When the right leadership, talent and projects finally align, new divisions are born—and they hit the floor running.

In November 2011, the firm restructured its 250-employee infrastructure group into separate water infrastructure and surface transportation infrastructure divisions. The following June, the Missouri Highways and Transportation Commission selected Burns & McDonnell as designer for the $125-million I-64 Daniel Boone Bridge, a replacement structure spanning the Missouri River between St. Louis and St. Charles counties and the firm's largest Midwest project last year.

 

Burns & Mac, as employees call it, currently is operating at full throttle across 11 operating divisions, from energy and environmental to water, aviation, transmission and distribution. In April, the firm completed a 2011 initiative to add 1,000 employees to its roster—500 of them in Kansas City—eight months early, pushing its staff total past 4,000.

The engineering firm attributes recent growth to projected demand for large-scale infrastructure projects and capital improvements among public- and private-sector clients, particularly in Kansas City, where it currently is assisting Kansas City Water Services Dept. in implementing a $4.5-billion, 25-year plan to reduce and eliminate overflows into the metropolitan area's sewer system.

Opportunities also are opening up in other sectors. A December Environmental Protection Agency ruling on emissions requirements for power houses operated by universities and industrial facilities will classify thousand of boilers as sources of hazardous air pollutants, says Breck Washam, general manager for the firm's St. Louis office. "A few years back, we saw what was happening with large coal-burning powerplants nationwide and said to ourselves, 'It's going to hit industrial and university buildings next,'" he recalls. "Nearly half our work in St. Louis involves energy, so we already have the expertise in place."

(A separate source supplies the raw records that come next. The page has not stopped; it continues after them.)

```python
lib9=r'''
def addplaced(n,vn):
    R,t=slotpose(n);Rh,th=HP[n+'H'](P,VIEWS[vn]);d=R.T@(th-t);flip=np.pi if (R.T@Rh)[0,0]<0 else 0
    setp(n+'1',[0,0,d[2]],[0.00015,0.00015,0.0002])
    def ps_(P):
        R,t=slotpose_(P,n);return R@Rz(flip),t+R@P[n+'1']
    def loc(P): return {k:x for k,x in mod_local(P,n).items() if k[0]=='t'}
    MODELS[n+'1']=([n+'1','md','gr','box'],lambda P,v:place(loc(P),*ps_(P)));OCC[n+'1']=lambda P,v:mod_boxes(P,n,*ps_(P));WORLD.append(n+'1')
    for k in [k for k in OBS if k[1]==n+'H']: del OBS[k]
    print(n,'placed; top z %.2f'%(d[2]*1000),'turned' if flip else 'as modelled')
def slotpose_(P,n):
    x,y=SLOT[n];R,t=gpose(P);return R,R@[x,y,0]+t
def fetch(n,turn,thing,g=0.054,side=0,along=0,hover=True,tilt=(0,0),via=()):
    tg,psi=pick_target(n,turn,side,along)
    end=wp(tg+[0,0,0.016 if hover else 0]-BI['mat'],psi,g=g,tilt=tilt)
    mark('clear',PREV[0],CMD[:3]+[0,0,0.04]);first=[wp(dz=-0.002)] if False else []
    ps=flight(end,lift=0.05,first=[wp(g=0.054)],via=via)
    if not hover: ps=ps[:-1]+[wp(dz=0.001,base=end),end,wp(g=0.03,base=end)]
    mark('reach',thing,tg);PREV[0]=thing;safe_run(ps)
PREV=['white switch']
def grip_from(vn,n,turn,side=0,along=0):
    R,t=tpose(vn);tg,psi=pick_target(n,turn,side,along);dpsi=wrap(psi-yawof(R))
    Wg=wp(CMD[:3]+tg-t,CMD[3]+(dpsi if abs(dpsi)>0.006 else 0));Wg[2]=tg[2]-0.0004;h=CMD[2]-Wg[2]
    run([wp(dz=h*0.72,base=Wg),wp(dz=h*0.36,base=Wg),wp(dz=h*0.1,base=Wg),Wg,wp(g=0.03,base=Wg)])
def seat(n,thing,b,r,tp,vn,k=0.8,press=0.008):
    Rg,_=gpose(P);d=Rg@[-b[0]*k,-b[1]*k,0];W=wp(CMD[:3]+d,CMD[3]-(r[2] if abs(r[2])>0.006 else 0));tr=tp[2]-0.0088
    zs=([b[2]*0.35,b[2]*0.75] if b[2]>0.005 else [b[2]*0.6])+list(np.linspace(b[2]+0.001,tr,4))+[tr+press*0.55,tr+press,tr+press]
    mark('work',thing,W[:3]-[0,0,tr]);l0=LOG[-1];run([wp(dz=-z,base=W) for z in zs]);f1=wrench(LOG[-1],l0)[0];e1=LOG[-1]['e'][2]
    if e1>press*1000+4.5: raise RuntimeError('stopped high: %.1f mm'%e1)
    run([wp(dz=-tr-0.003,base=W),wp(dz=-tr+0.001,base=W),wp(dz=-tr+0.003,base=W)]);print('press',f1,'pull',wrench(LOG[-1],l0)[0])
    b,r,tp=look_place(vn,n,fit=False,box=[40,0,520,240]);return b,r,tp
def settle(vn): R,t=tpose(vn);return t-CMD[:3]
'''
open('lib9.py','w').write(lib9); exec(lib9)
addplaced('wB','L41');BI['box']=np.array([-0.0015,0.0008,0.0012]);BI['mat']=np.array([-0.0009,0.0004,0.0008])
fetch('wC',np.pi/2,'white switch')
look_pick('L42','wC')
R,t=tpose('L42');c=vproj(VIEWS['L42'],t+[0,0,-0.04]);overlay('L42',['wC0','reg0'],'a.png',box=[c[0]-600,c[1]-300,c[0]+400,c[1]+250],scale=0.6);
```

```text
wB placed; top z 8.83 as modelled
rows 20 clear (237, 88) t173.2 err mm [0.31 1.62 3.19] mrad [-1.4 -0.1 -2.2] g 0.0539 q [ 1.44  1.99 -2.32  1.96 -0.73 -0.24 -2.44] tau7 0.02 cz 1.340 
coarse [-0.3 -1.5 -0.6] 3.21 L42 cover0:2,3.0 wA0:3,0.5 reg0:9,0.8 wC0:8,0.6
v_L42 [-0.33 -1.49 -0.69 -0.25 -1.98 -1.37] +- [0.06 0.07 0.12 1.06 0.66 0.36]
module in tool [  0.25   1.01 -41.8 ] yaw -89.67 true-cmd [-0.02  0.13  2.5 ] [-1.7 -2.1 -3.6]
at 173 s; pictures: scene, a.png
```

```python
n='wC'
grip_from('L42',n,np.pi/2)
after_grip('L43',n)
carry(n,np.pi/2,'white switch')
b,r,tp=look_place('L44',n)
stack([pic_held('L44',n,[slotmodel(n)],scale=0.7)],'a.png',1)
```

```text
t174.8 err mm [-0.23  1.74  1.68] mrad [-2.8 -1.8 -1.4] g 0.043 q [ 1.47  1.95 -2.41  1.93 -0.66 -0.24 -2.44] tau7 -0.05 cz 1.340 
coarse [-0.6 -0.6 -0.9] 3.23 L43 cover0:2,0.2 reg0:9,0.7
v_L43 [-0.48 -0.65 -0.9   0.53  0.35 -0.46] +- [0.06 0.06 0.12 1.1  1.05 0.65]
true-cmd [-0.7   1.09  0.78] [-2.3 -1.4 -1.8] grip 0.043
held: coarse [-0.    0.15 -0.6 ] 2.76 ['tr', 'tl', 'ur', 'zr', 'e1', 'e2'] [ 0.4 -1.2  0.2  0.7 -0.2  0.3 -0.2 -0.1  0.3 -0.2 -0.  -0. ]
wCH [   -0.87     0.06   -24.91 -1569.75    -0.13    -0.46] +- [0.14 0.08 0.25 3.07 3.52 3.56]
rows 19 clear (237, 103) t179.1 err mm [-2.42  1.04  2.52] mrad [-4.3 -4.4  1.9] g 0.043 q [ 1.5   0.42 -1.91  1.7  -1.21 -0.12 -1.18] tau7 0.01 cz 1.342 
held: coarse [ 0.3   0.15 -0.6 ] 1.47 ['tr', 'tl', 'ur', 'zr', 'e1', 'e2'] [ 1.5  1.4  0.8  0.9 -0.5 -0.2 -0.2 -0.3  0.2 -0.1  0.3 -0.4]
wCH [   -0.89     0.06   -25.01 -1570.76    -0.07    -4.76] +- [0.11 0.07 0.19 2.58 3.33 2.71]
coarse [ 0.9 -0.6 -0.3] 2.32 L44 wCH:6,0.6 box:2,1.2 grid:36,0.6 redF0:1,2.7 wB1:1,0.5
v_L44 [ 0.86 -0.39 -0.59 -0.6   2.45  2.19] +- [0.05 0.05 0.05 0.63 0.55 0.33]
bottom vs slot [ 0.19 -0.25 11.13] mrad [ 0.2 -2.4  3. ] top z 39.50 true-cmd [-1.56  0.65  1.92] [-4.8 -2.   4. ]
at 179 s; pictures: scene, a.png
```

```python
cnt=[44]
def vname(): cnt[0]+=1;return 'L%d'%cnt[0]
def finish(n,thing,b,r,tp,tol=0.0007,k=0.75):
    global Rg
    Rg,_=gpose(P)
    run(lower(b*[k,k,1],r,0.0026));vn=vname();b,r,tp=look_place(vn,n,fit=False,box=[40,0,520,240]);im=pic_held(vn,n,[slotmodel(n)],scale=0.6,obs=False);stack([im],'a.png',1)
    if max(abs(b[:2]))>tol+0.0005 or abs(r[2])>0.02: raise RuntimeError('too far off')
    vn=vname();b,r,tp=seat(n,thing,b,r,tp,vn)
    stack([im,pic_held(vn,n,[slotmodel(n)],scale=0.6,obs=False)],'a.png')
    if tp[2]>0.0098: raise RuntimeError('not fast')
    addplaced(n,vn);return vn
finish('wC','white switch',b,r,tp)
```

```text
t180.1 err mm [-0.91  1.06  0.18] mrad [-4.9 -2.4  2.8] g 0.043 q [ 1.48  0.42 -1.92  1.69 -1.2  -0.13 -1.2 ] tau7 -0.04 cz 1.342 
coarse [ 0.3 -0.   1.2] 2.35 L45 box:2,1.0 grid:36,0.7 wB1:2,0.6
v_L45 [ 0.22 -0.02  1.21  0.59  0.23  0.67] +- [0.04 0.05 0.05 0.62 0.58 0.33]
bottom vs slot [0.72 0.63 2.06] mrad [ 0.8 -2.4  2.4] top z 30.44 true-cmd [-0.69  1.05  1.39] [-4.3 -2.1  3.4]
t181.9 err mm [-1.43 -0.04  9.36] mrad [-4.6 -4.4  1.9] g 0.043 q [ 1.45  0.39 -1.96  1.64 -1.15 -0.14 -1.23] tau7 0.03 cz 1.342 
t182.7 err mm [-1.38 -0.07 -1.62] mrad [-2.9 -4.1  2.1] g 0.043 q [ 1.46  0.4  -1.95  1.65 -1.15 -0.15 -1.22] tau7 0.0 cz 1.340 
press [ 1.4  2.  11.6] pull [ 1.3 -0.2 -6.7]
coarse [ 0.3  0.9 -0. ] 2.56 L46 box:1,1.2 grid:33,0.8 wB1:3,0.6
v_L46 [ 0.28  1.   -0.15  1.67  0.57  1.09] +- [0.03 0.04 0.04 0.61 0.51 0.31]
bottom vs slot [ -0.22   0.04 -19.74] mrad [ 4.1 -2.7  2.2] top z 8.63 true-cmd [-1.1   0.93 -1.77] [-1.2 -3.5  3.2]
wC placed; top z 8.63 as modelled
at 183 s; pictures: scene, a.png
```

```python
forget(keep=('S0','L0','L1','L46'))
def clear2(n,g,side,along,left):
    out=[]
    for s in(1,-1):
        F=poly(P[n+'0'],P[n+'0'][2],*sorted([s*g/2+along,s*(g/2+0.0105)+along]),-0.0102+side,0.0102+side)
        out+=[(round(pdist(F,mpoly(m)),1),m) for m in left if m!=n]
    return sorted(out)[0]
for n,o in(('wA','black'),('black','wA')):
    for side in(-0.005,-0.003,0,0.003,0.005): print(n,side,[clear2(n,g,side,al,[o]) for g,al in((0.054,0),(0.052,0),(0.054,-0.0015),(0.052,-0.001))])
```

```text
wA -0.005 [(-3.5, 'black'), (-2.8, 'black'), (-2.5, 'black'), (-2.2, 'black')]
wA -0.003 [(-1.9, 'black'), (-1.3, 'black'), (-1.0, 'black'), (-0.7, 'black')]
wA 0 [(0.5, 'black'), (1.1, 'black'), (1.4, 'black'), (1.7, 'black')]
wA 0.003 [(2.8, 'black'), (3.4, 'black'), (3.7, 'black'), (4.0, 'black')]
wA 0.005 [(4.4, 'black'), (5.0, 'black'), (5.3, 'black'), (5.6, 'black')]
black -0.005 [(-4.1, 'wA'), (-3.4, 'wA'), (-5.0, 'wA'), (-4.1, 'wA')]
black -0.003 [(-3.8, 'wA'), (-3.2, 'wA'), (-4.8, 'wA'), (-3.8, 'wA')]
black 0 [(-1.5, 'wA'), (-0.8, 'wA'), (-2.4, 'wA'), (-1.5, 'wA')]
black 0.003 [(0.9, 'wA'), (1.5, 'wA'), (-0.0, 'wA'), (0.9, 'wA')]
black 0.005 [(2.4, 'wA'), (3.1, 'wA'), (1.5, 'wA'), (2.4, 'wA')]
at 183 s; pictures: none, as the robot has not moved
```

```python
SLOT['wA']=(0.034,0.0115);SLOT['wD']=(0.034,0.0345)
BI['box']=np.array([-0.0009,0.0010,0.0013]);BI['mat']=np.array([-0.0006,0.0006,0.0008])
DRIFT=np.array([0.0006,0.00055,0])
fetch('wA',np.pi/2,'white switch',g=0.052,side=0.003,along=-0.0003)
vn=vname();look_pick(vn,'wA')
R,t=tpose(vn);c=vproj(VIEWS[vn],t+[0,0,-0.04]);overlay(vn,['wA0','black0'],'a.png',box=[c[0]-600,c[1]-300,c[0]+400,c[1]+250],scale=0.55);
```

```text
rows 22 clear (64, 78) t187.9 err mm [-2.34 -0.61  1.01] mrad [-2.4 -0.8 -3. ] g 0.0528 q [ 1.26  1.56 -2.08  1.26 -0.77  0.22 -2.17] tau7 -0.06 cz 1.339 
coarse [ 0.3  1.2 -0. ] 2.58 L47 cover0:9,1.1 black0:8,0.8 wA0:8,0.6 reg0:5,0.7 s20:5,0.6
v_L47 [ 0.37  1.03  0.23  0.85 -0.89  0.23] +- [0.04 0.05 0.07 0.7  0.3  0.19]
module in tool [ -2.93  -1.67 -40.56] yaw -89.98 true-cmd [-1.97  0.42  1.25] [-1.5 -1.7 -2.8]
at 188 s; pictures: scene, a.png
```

Meanwhile, its Chicago office is focusing on projects involving power transmission and distribution. In addition to adding redundancy to systems—the result of high-profile power failures in California and New York City—the office is engineering natural gas-fueled reciprocating engines to supplement energy generated by wind farms. "The wind isn't always blowing," says Newland. "Engine plants provide a clean alternative power source when it isn't."

Newland believes being in the right market at the right time only partially accounts for the firm's continued growth. "As a 100% employee-owned company, we're extremely competitive," he says. "This isn't an instance of 5% of employees holding 85% of ownership. Quite the opposite, in fact. No one owns more than 1%."